This highlights the necessity of putting yourself in a good financial situation, otherwise be put in prison or just be black I suppose. This situation is unfathomable .
You can have cute little Norwegian jails with light sentences when the population is Norwegians. But America is not Norway. We have a large underclass of people capable of destroying whole communities. Have you seen those pictures of Detroit in ruins? Crime in the 1970s got out of control. Stuff like this played a role in turning it around.
Everyone agrees that violent crime is in decline. But the cause is a hotly disputed issue. I personally don't find compelling the idea that tough on crime laws are the cause.
Well, quite a lot of politicians and pundits seem to think otherwise. It is getting a bit tiresome. Also, I was responding to someone who wanted a citation of the stats.
Freakanomics has a long section on it that contradicts Gladwell and I am inclined to believe the Freakanomics since they back it up with stats.
This isn't scientific but It just seems like the 70's had a very chaotic vibe with a lot of external stuff hitting the US. The economy wasn't strong and we were going into a massive transition (factory -> office). Nixon (scandal & economy) and Carter (personified weak) didn't help a whole lot. A lot of in decline thinking causes a lot of unrest and crime.
I would rank most tough crime laws as a cause not a cure.
I wish the up arrow was bigger and the down arrow was moved after the [link]. It would save a lot of hassle and provide a guidance that up is nicer than down.
For example, Steven Pinker looks into this a little in "The Better Angels of Our Nature", long story short there's nothing conclusive, and a sufficiently motivated person can find reasons to doubt it (e.g., the big drop in crime happened some ten years after the ramp up of incarceration rates, Canada experienced a similar decline in crime over that period without the corresponding increase in prison population), however, Pinker himself thinks that when all is said and done it seems likely that incarceration was one of the reasons. One other contributing factor was a large increase in the size of police forces during Clinton's presidency. On top of that, he argues the culture just for some reason shifted to being less violent.
(I want to also mention that he debunks quite convincingly the theory that the decrease in crime had anything to do with legalizing abortion.)
I see the noun "underclass" here more as a factual description.

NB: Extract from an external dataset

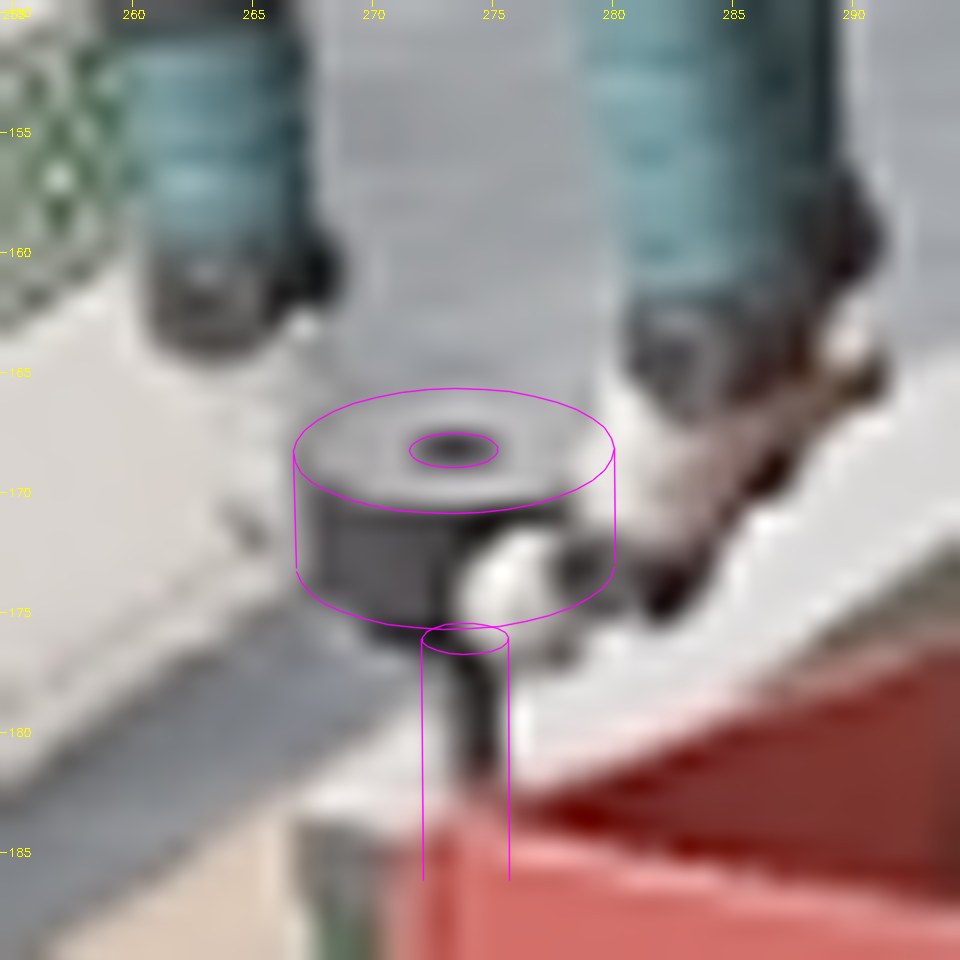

Blacks and latinos are (especially in NYC!) treated like 3rd-class citizens, and they're far more likely to end up in jail for stuff a white person would just get a slap on the wrist.

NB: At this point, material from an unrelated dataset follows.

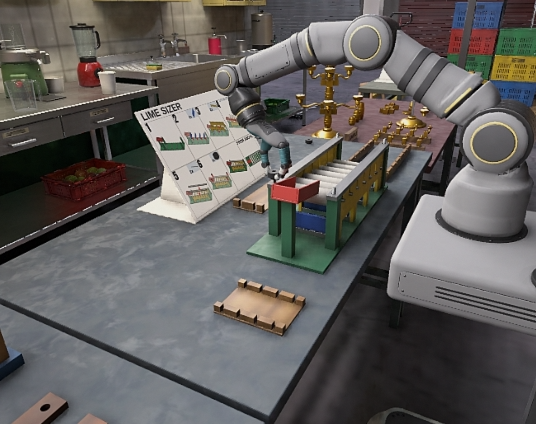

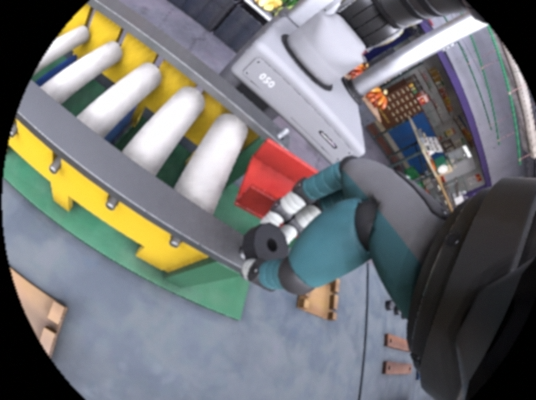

I won't specifically defend life sentences for non-violent crimes, but I would defend very harsh sentences for repeat offenses. The profiled people demonstrate terribly poor self restraint and judgment. I strongly suspect they were ongoing severe burdens on their communities in many unmentioned ways.
> I strongly suspect they were ongoing severe burdens on their communities in many unmentioned ways.

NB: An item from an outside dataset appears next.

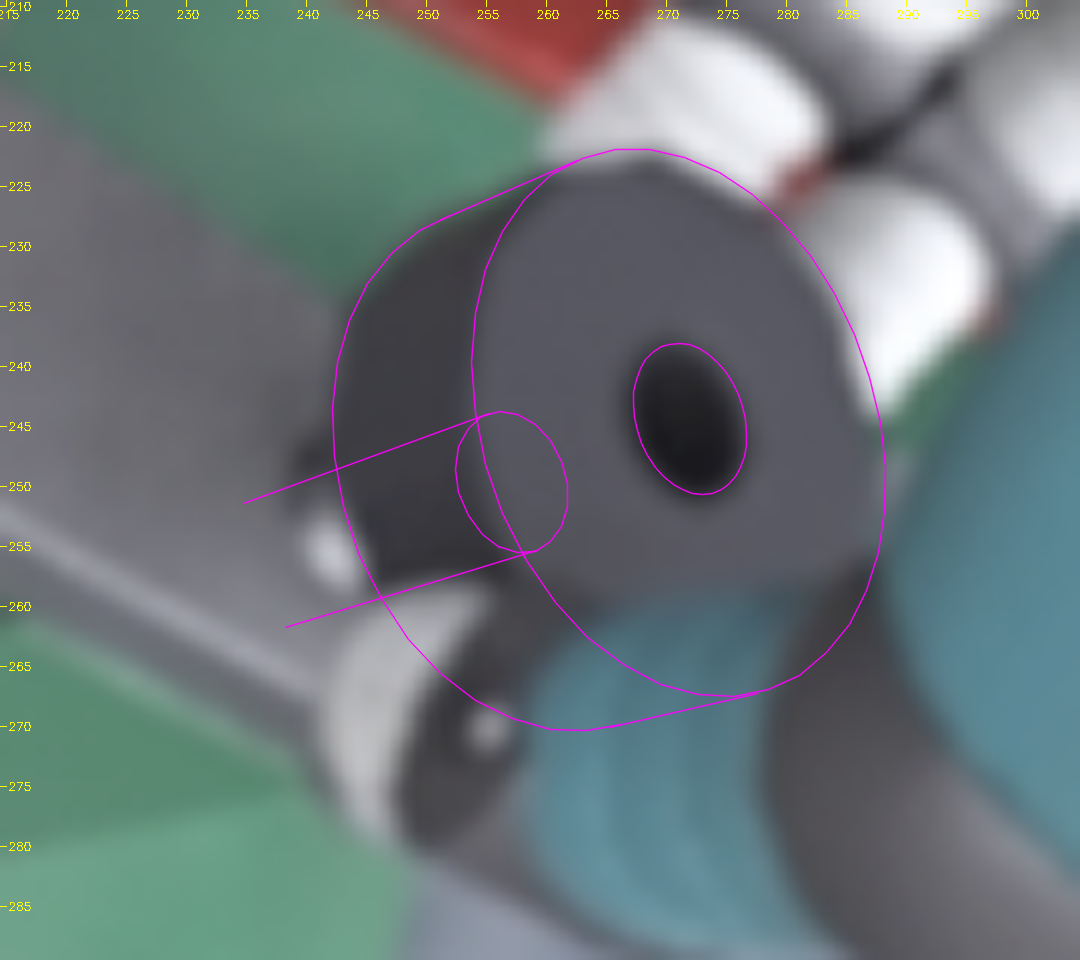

You're painting a picture that's not connected at all with the information we've been provided and you're using it to support your personal stance.
Yes, the ACLU article is presenting their story in the opposite way; but just because they're painting these people in a positive light doesn't mean that they're hiding a series of continual, unrepentant actions of which these particular crimes are the ones they were caught for. In fact, in one of the cases, the article argues that the judge didn't want to give the sentence that he gave, but his hands were tied by standards.
Do human rights actually mean something in the US?